There was no sign of his guides, but he soon discovered a ribbon of black gravel that ran off through ferns and pillowy mosses that sloped down between puffball pines and fan palms and tree ferns. He followed the path through the wood, saw white worms like severed fingers working through patches of rich humus, saw a snake with pale skin and blue, human eyes ripple away into a thicket of ferns, saw a huddle of naked little tarsiers peeking down at him from the crown of a palm tree. The path gave out at a mossy lawn set between palm trees at the edge of a steep drop to another belt of forest.
Alder shaded his eyes with his forearm and stared down the length of the chamber. No sign of any roads or buildings on the ladder of terraces below, or in the thick forest that covered the chamber’s floor, stretching away for three or four kilometres under a haze of water vapour. Nothing moving out there except for a flock of birds turning in lazy circles between the bright daystars of the floating lamps, wheeling and swooping towards him, crying out in musical voices. They were more like bats than birds, with leathery wings as wide as his outstretched arms and human hands for feet and shrunken human faces, each turning to look at him as they poured past the edge of the lawn in a dry rustle of wings.

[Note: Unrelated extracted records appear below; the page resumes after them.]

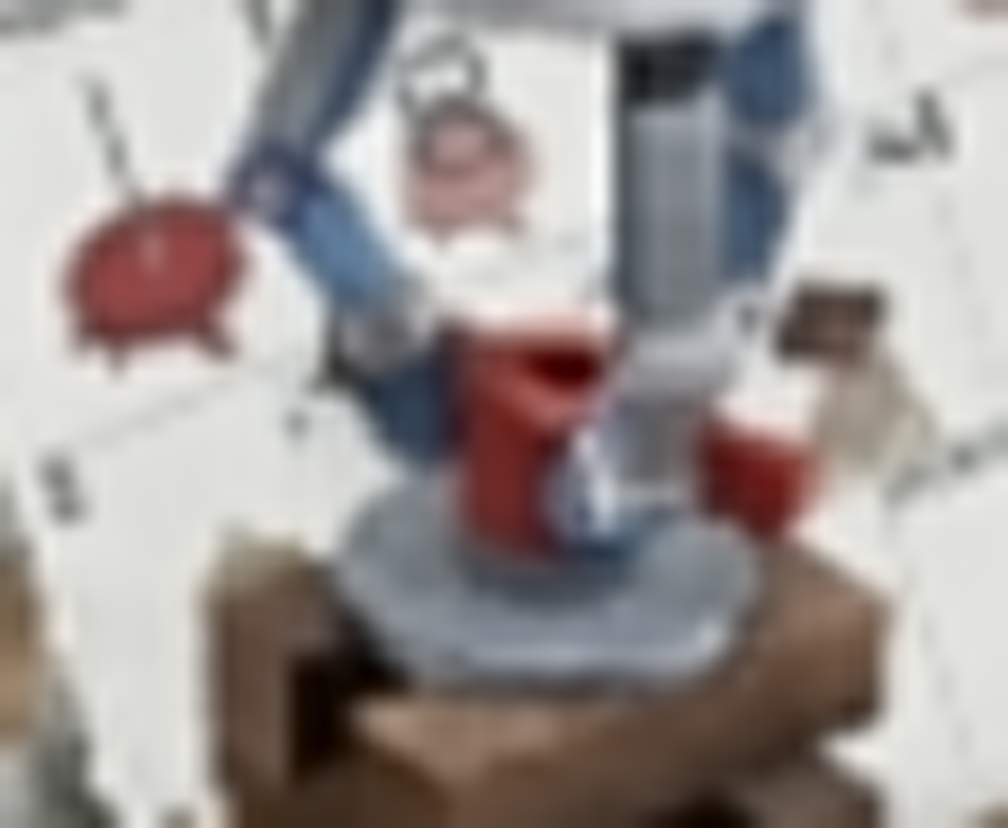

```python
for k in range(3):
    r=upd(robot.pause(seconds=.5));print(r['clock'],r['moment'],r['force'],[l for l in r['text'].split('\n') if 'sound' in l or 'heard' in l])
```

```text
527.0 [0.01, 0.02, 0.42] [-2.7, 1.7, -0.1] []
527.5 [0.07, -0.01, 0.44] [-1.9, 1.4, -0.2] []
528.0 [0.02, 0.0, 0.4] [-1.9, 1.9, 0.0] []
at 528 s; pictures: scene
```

Something twinkled in the air, drifting towards him through the bright air. A naked person - or no, it was an avatar, its white plastic glinting as it glided along, balanced on top of a platform curved like a turtle shell with a fan motor at each corner. As it drew nearer, Alder saw that the face floating in its visor was the face of his mother as she had been on the day he’d last seen her, more than twenty years ago. Before he’d been smuggled out of Brasília at the beginning of the long clandestine journey to the research facility in Antarctica, and she’d stolen a ship and taken Berry off to the Saturn System.
The platform drifted to a stop at the edge of the lawn and the avatar stepped down lightly and easily in front of Alder, who stood bareheaded in the armour of his pressure suit, like an old-fashioned knight at the end of his quest. From thickets of ferns on either side naked children stepped forward, so pale and skinny that they seemed as translucent as cave fish. Their heads were small and wedge-shaped, sloping straight back from skin-covered dimples where their eyes should have been. Their ears flared out like bat wings; their hands had only three fingers, spaced like a crane’s grab.
‘Welcome to our home,’ the avatar said. Its voice was Sri’s voice, although the face floating in its visor did not move its lips. ‘What do you think of it? Isn’t it beautiful?’
‘I think you have acquired an unexpected taste for melodrama.’